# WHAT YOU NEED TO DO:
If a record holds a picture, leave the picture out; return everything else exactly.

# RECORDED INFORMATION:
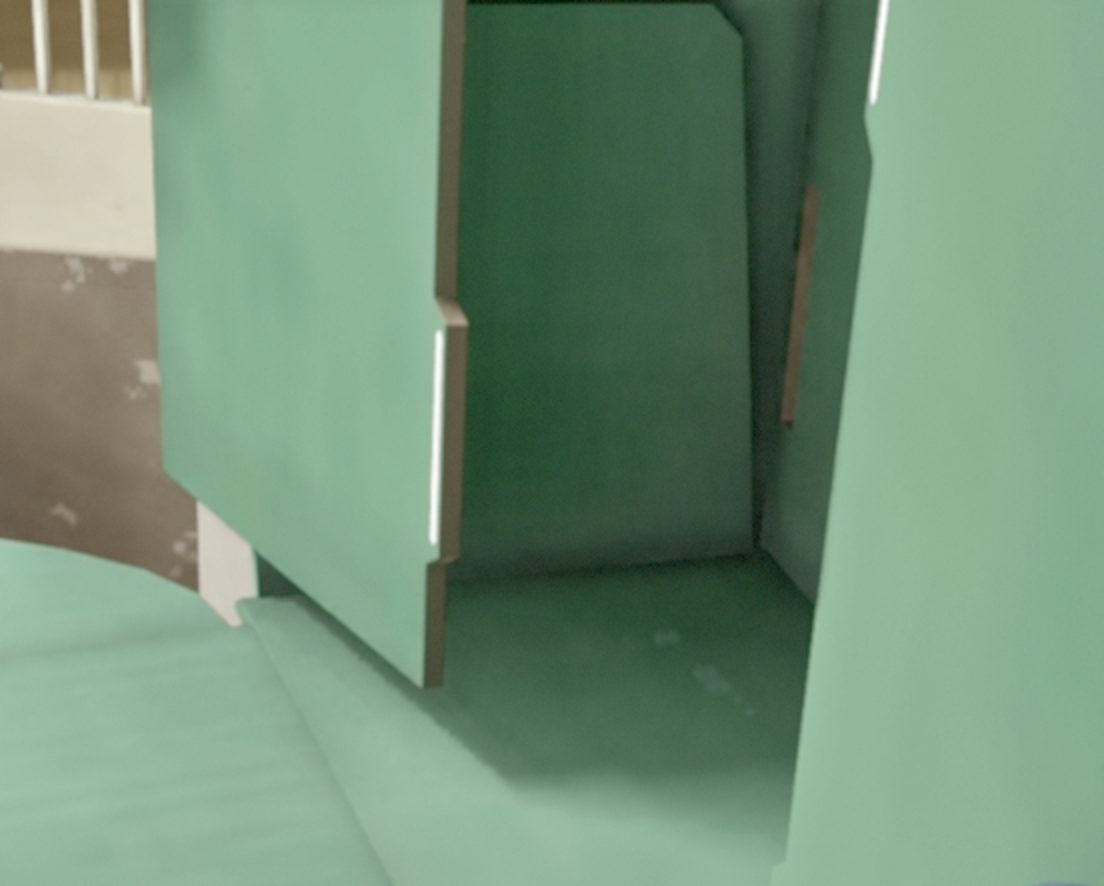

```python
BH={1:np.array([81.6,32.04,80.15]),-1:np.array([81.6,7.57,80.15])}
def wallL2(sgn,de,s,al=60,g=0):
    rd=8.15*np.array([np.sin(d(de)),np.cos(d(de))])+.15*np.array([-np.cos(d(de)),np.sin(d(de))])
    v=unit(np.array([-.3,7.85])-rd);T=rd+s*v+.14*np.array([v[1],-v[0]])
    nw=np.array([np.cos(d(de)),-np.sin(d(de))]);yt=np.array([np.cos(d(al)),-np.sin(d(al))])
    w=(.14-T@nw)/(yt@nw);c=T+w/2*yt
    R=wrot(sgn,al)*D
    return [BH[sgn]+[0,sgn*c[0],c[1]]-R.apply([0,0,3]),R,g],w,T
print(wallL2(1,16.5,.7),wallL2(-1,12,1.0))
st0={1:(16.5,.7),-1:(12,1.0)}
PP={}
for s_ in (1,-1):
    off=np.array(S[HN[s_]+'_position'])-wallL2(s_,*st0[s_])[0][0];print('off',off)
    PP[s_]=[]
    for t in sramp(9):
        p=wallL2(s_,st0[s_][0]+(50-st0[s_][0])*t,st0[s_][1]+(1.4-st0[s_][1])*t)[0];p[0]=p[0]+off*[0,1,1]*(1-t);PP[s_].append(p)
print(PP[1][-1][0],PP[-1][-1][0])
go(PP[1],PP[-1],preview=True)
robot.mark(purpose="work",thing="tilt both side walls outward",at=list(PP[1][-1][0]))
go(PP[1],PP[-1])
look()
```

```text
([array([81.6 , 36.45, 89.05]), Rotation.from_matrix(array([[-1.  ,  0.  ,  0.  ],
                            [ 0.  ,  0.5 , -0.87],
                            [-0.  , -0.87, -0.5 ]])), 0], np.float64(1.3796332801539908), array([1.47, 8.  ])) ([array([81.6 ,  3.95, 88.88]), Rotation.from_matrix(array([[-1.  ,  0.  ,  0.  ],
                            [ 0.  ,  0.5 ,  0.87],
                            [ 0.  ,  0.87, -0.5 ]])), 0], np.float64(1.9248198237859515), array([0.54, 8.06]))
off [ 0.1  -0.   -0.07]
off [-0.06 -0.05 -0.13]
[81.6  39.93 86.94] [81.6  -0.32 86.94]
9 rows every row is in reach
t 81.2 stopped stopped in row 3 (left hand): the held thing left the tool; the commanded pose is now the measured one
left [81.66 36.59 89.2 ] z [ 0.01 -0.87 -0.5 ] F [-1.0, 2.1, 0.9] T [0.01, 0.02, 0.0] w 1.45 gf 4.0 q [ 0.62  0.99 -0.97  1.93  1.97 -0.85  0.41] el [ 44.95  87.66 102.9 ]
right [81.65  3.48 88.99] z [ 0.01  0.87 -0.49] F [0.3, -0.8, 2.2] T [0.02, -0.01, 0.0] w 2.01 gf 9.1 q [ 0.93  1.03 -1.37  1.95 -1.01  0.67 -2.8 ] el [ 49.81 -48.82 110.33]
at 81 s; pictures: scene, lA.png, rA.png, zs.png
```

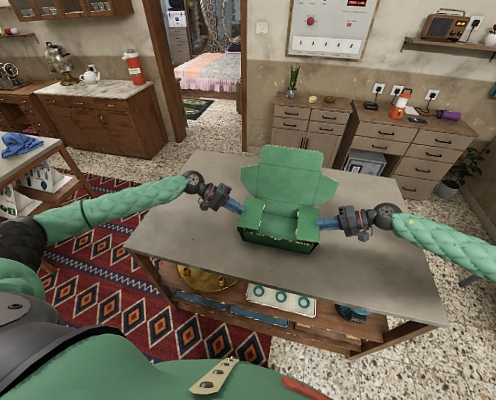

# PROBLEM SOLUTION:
```python
BH={1:np.array([81.6,32.04,80.15]),-1:np.array([81.6,7.57,80.15])}
def wallL2(sgn,de,s,al=60,g=0):
    rd=8.15*np.array([np.sin(d(de)),np.cos(d(de))])+.15*np.array([-np.cos(d(de)),np.sin(d(de))])
    v=unit(np.array([-.3,7.85])-rd);T=rd+s*v+.14*np.array([v[1],-v[0]])
    nw=np.array([np.cos(d(de)),-np.sin(d(de))]);yt=np.array([np.cos(d(al)),-np.sin(d(al))])
    w=(.14-T@nw)/(yt@nw);c=T+w/2*yt
    R=wrot(sgn,al)*D
    return [BH[sgn]+[0,sgn*c[0],c[1]]-R.apply([0,0,3]),R,g],w,T
print(wallL2(1,16.5,.7),wallL2(-1,12,1.0))
st0={1:(16.5,.7),-1:(12,1.0)}
PP={}
for s_ in (1,-1):
    off=np.array(S[HN[s_]+'_position'])-wallL2(s_,*st0[s_])[0][0];print('off',off)
    PP[s_]=[]
    for t in sramp(9):
        p=wallL2(s_,st0[s_][0]+(50-st0[s_][0])*t,st0[s_][1]+(1.4-st0[s_][1])*t)[0];p[0]=p[0]+off*[0,1,1]*(1-t);PP[s_].append(p)
print(PP[1][-1][0],PP[-1][-1][0])
go(PP[1],PP[-1],preview=True)
robot.mark(purpose="work",thing="tilt both side walls outward",at=list(PP[1][-1][0]))
go(PP[1],PP[-1])
look()
```

```text
([array([81.6 , 36.45, 89.05]), Rotation.from_matrix(array([[-1.  ,  0.  ,  0.  ],
                            [ 0.  ,  0.5 , -0.87],
                            [-0.  , -0.87, -0.5 ]])), 0], np.float64(1.3796332801539908), array([1.47, 8.  ])) ([array([81.6 ,  3.95, 88.88]), Rotation.from_matrix(array([[-1.  ,  0.  ,  0.  ],
                            [ 0.  ,  0.5 ,  0.87],
                            [ 0.  ,  0.87, -0.5 ]])), 0], np.float64(1.9248198237859515), array([0.54, 8.06]))
off [ 0.1  -0.   -0.07]
off [-0.06 -0.05 -0.13]
[81.6  39.93 86.94] [81.6  -0.32 86.94]
9 rows every row is in reach
t 81.2 stopped stopped in row 3 (left hand): the held thing left the tool; the commanded pose is now the measured one
left [81.66 36.59 89.2 ] z [ 0.01 -0.87 -0.5 ] F [-1.0, 2.1, 0.9] T [0.01, 0.02, 0.0] w 1.45 gf 4.0 q [ 0.62  0.99 -0.97  1.93  1.97 -0.85  0.41] el [ 44.95  87.66 102.9 ]
right [81.65  3.48 88.99] z [ 0.01  0.87 -0.49] F [0.3, -0.8, 2.2] T [0.02, -0.01, 0.0] w 2.01 gf 9.1 q [ 0.93  1.03 -1.37  1.95 -1.01  0.67 -2.8 ] el [ 49.81 -48.82 110.33]
at 81 s; pictures: scene, lA.png, rA.png, zs.png
```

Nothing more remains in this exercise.